Canary Shakes Nasdaq as XRP ETF Raises $58M on Day One

  • Canary Capital launched a spot XRP ETF, XRPC, on November 13.
  • The ETF recorded $58 million in trading volume on its first day.
  • The listing was approved without objection under Section 8(a) of the securities laws.

On November 13, even as much of the cryptocurrency market absorbed a sharp 3.5% drop, Canary Capital’s XRP ETF surged to the top of Nasdaq activity and posted the highest first-day trading volume among funds launched in 2025.

Listed under the ticker XRPC, the spot product registered $58 million in trading activity at debut, surpassing every other fund launched so far this year.

Despite Bitcoin trading below $99,000 and a generally weak market backdrop, demand for regulated XRP exposure proved resilient.

By 9:30 a.m. Eastern, volume had already reached $26 million.

Trading accelerated quickly, exceeding $36 million during the morning session.

Robinhood alone facilitated roughly $500,000 in trades within the first five minutes of trading.

Canary takes the lead in the 2025 ETF race

XRPC overtook Bitwise’s BSOL ETF, which posted $57 million on its first day last month, to become the top debut performer of 2025.

Both products far outpaced the remaining 900-plus ETFs launched this year.

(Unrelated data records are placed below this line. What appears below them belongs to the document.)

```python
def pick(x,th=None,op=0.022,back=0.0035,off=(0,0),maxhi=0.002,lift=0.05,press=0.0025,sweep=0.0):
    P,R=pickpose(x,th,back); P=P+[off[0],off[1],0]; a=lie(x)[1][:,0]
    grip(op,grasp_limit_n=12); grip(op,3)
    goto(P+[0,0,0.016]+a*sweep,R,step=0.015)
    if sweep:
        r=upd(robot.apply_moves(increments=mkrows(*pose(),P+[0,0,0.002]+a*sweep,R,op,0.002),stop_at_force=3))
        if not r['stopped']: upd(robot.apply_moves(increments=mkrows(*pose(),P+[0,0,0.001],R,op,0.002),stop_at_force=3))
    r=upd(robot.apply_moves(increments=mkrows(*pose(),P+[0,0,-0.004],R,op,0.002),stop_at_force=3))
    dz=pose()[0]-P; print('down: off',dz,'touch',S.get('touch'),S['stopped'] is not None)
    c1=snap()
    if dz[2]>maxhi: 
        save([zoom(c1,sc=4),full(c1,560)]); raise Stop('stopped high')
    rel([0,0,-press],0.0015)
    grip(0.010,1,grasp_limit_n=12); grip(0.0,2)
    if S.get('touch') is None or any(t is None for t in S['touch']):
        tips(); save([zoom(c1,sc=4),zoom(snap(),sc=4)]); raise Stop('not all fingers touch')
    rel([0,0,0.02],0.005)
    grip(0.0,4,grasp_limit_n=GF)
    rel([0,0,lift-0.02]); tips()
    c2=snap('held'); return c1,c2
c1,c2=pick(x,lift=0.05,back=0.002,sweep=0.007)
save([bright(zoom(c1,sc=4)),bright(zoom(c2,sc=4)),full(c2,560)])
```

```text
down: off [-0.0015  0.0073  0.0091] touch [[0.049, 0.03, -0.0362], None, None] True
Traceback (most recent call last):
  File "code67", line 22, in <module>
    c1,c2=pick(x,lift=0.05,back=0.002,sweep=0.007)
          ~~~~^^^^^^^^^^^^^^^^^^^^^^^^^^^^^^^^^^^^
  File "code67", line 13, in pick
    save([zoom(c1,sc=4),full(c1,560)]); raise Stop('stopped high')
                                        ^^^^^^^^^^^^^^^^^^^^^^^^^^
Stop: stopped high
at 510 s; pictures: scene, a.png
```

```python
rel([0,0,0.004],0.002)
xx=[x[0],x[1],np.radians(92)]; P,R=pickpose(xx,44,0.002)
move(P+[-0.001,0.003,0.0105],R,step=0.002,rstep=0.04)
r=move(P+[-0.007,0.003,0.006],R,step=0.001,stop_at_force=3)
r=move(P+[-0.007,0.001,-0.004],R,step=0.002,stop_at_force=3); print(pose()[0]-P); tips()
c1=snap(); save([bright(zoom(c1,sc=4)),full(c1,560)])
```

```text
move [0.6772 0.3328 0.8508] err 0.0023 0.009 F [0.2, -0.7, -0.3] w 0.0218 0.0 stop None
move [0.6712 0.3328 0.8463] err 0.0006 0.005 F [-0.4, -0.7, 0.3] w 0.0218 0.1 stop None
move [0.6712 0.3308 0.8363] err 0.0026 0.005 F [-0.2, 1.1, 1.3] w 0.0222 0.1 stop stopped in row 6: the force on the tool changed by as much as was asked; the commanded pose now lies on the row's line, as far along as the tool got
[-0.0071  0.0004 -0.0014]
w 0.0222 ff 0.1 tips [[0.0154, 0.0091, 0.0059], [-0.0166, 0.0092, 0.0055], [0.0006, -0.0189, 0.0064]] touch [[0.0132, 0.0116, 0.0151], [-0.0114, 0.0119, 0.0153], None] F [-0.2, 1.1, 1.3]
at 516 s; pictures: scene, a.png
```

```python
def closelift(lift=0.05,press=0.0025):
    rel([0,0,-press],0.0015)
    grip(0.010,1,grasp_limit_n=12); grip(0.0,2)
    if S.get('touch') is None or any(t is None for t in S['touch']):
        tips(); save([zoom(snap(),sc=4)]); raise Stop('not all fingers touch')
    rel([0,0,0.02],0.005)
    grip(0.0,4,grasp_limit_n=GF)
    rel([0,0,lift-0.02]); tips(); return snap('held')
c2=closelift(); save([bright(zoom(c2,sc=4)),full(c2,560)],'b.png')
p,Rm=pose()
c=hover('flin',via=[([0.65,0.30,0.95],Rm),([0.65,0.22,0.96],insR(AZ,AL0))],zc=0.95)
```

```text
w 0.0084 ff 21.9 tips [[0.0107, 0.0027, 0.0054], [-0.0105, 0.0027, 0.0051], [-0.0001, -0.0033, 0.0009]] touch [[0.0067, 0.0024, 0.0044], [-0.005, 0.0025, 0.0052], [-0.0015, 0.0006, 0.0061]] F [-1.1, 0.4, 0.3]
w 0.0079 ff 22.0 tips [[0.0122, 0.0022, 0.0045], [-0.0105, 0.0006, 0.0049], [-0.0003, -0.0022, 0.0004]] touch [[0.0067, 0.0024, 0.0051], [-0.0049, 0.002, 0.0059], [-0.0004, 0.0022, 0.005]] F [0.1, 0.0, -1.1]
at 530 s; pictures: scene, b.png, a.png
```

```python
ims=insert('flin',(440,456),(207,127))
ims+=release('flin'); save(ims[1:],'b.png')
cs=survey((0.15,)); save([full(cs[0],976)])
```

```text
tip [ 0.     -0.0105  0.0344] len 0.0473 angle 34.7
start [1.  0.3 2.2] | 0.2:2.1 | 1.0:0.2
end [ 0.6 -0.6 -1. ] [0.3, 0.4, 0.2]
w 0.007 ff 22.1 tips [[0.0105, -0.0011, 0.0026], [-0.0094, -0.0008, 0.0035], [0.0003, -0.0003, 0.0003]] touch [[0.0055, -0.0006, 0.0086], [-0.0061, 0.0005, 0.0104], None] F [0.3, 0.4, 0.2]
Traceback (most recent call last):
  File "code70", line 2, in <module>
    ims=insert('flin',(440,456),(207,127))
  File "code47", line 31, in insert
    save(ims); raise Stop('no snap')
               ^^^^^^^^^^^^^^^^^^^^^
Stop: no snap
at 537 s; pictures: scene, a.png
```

Bloomberg analyst Eric Balchunas highlighted that the third-largest debut in the cohort lagged by more than $20 million, underlining how rare this level of new-fund activity is.

The listing was certified by Nasdaq on November 12 under Section 8(a) of the securities laws.

Because no objections arose during the review period, approval proceeded without delay, allowing Canary to launch immediately and avoid bottlenecks that have slowed other issuers.

XRPC provides direct exposure to XRP price action

Unlike derivative-based funds or futures products, XRPC holds physical XRP and tracks the CME CF XRP-USD Reference Rate (New York variant) in real time.

The ETF charges a 0.50% annual fee. Custody is managed by Gemini Trust Company and BitGo Trust, both of which specialize in secure digital-asset storage for institutional clients.

Headquartered in Tennessee, Canary Capital Group already operates ETFs linked to Bitcoin, Ethereum, and HBAR.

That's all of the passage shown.